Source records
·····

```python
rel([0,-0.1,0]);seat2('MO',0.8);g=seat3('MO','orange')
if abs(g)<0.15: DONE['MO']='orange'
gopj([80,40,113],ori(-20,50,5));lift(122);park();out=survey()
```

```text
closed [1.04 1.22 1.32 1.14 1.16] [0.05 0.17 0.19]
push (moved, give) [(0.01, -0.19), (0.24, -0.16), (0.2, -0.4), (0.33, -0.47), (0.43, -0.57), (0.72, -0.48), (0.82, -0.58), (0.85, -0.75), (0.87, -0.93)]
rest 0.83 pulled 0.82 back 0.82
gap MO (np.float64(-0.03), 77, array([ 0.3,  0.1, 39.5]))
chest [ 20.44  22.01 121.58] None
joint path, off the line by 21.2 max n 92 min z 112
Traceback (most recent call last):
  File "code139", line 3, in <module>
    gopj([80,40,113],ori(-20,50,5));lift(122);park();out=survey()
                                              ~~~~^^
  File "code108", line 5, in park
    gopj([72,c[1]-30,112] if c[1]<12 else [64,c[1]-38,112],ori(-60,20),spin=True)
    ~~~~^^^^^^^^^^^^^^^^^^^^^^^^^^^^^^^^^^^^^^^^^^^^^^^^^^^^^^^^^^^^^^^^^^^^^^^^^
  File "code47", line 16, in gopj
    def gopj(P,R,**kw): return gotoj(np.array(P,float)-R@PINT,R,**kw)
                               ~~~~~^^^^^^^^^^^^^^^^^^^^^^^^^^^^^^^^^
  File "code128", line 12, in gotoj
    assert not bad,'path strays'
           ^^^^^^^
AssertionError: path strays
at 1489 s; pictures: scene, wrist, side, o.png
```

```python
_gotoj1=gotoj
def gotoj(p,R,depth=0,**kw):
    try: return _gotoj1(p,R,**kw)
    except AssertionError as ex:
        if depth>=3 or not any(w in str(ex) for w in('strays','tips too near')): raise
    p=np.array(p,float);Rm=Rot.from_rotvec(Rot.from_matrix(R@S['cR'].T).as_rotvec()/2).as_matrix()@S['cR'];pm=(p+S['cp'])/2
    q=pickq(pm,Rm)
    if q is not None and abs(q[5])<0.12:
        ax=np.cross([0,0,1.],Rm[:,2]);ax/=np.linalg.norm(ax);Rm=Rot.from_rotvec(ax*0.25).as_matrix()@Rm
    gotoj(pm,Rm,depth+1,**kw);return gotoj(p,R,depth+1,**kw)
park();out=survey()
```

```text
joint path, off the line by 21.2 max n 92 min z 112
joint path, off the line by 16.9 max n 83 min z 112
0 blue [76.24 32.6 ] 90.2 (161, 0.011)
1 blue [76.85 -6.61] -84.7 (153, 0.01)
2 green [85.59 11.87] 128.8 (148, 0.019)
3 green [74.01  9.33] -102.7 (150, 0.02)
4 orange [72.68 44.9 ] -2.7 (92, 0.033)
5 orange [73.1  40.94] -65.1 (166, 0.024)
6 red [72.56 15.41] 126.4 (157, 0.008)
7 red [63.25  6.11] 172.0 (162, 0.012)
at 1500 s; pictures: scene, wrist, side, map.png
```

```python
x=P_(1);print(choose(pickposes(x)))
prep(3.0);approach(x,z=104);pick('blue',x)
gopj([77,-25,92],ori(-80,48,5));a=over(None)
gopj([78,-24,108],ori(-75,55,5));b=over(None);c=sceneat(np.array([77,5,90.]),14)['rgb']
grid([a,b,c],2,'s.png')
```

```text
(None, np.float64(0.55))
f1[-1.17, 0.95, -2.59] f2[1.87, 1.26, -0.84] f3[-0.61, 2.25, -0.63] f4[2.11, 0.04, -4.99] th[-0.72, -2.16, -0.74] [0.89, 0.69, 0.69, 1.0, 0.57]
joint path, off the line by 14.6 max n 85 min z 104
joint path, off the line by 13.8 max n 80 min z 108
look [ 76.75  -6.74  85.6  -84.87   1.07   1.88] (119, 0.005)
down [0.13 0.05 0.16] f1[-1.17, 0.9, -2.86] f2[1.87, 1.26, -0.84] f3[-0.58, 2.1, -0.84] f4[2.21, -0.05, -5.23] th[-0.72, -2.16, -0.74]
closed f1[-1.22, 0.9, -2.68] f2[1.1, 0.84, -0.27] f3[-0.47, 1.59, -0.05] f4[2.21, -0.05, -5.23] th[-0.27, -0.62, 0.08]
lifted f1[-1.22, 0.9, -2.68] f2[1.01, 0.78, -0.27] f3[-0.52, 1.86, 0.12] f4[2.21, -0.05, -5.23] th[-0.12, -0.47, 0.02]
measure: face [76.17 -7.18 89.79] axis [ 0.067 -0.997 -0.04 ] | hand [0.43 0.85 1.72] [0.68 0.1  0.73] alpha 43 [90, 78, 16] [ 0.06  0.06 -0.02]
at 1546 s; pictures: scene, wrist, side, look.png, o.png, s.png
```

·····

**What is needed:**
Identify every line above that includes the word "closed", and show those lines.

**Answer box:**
closed [1.04 1.22 1.32 1.14 1.16] [0.05 0.17 0.19]
closed f1[-1.22, 0.9, -2.68] f2[1.1, 0.84, -0.27] f3[-0.47, 1.59, -0.05] f4[2.21, -0.05, -5.23] th[-0.27, -0.62, 0.08]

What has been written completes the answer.